Darkness does not suit him.

A falcon soars and flies above other creatures. A weasel slinks warily through the dark. Yet now he is the weasel, as if an honorable thing must be hidden from the prying eyes of humanity.

But nothing is as it should be anymore. “I did not rebel for this to happen,” he says to himself, remembering Robert’s lifeless body and the crowd at Baelor. There is no place left for him in this new order. On the morn, he will depart for the Eyrie. Will he ever be able to return?

A moment of doubt strikes him. “Will you abandon me too?” he whispers to the men behind him. So many already have left him – half of his household guard and most of his bannermen – swept up in the fervor of this reformed faith, this new court.

Andrew Tollett says nothing but nods. “I will be faithful,” Lyn Corbray whispers. Jon takes some small comfort in this.

Lord Renly is in his quarters, staring out the window at the fires rising from the Street of Silk. The blanket that he once loved to trail behind him like a regal robe now wraps him tightly. “What will I do now, Lord Jon?” he whispers, trying to bluster and yet failing. He looks so like Robert at twelve, or maybe younger – the years all blend together now – but Robert he is not.

“Your brother hates you.” Renly nods, a flash of anger in his eyes. “But we will protect you. Ser Andrew, with some of our loyal men, will take you across the sea. You will be safe there.” I will not let you harm this boy, Stannis, any more than I let the Mad King take Robert and Ned. “And someday, we shall bring you back.”


Stannis

The court is being swept clean, as it should have been long before.

“Off with their heads!” little Joffrey cries, but their guilt has already been determined, by himself and a tribunal of the Faith.
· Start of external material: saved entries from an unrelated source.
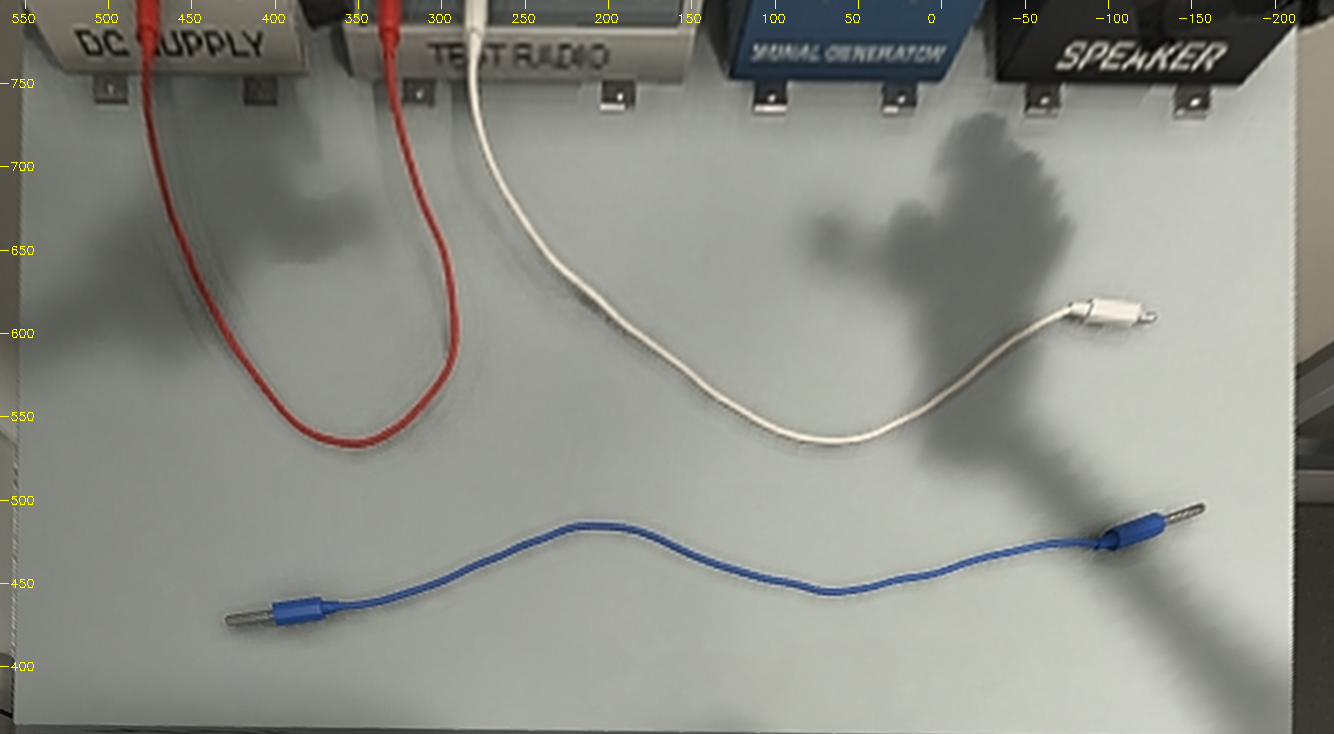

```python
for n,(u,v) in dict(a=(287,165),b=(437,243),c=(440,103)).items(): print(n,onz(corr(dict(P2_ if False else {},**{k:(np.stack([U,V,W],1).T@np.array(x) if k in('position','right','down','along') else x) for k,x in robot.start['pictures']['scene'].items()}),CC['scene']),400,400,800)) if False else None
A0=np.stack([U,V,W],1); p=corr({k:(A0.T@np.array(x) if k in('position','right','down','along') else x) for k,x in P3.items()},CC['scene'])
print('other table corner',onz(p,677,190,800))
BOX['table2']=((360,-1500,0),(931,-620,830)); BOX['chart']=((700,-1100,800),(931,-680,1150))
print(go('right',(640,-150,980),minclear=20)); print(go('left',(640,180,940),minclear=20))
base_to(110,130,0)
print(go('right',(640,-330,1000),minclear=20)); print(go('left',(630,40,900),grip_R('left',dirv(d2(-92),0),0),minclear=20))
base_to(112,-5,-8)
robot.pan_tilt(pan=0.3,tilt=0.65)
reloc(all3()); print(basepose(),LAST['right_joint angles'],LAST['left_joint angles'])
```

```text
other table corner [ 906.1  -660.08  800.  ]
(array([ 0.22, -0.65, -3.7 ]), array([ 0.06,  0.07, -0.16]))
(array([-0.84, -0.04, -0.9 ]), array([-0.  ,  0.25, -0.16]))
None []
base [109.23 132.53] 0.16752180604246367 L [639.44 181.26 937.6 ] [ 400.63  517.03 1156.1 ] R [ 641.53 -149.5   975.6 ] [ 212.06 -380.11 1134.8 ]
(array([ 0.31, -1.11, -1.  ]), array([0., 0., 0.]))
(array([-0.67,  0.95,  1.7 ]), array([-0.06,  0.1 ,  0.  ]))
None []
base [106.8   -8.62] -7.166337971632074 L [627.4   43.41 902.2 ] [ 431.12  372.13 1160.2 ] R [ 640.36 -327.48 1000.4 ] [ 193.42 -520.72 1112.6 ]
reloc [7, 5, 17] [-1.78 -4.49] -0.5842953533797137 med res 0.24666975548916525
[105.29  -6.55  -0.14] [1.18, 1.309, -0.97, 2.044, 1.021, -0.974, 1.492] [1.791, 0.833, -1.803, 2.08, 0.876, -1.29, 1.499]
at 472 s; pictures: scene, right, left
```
The Spider and Thoros of Myr and Janos Slynt and a dozen others meet the block, for corruption and serving of foreign powers and offences against the Seven.
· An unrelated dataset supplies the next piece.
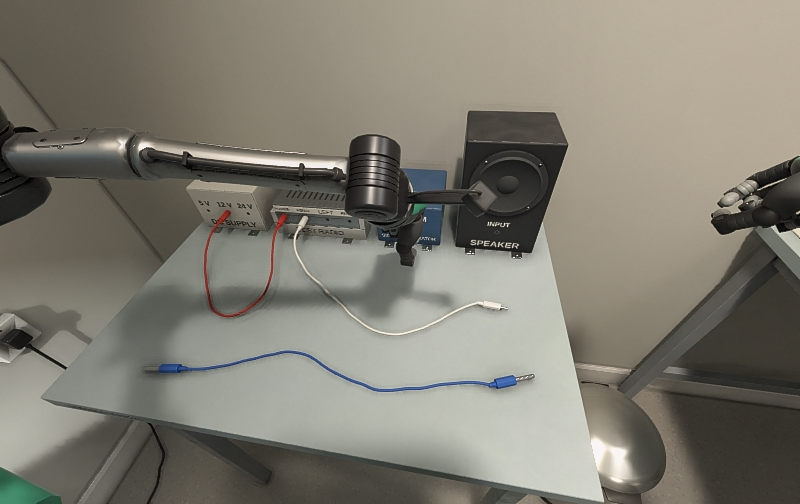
Others, such as his brother’s old squire, receive the mercy of the Wall. “I would have served you well,” Justin Massey cries as he is dragged off by the Faith Militant. The Faith Militant has been reestablished, with the Holy Thousand as its leadership. They bear the kite shields that have not been seen for almost three centuries, and carry the banner that was unveiled at the Great Sept. Everywhere south of the Neck, they become a familiar sight.
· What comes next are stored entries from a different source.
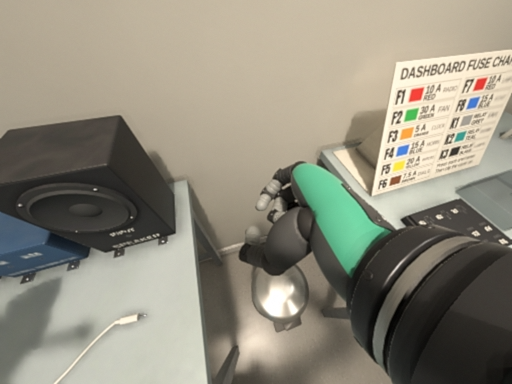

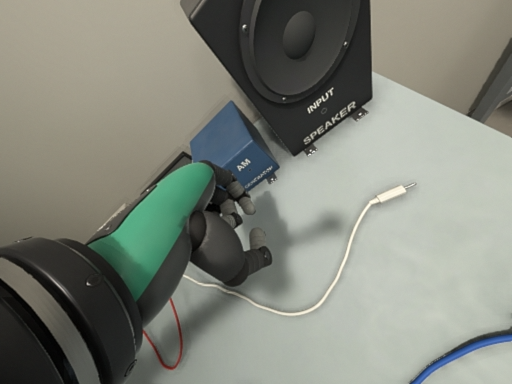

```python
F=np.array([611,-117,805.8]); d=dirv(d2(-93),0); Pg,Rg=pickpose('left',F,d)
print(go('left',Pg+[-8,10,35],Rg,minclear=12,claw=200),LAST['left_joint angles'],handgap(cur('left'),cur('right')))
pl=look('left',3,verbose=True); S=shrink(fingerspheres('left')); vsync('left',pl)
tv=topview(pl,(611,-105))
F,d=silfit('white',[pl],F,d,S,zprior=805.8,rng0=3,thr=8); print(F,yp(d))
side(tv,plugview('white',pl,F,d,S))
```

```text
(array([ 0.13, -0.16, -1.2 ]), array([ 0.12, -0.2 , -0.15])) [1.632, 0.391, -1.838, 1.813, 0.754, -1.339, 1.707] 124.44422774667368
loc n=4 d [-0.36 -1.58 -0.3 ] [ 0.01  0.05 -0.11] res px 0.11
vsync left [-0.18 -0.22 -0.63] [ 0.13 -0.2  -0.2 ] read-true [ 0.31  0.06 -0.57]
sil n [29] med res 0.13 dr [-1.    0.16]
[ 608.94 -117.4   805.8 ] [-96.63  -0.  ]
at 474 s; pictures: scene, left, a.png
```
Delena dies of a sudden chill, and he is wed to Cersei. The High Septon quotes from the “Seven Pointed Star,” speaking of how it is a meet and holy thing to comfort his brother’s widow. He mocks these words when they are finally alone again. There has always been satisfaction in this, whether they were widowed or not.

Yet there is something missing – some of the passion and thrill of their earlier couplings. “At last,” Cersei whispers as she grasps his shoulders, but he finds no pleasure in this. What more is there now?

And then word comes that the Iron Islands have rebelled.


Cersei

Balon Greyjoy tried to bend the knee when defeated. Stannis likes to say the only thing that the treacherous rebel bent was his neck, under a sword.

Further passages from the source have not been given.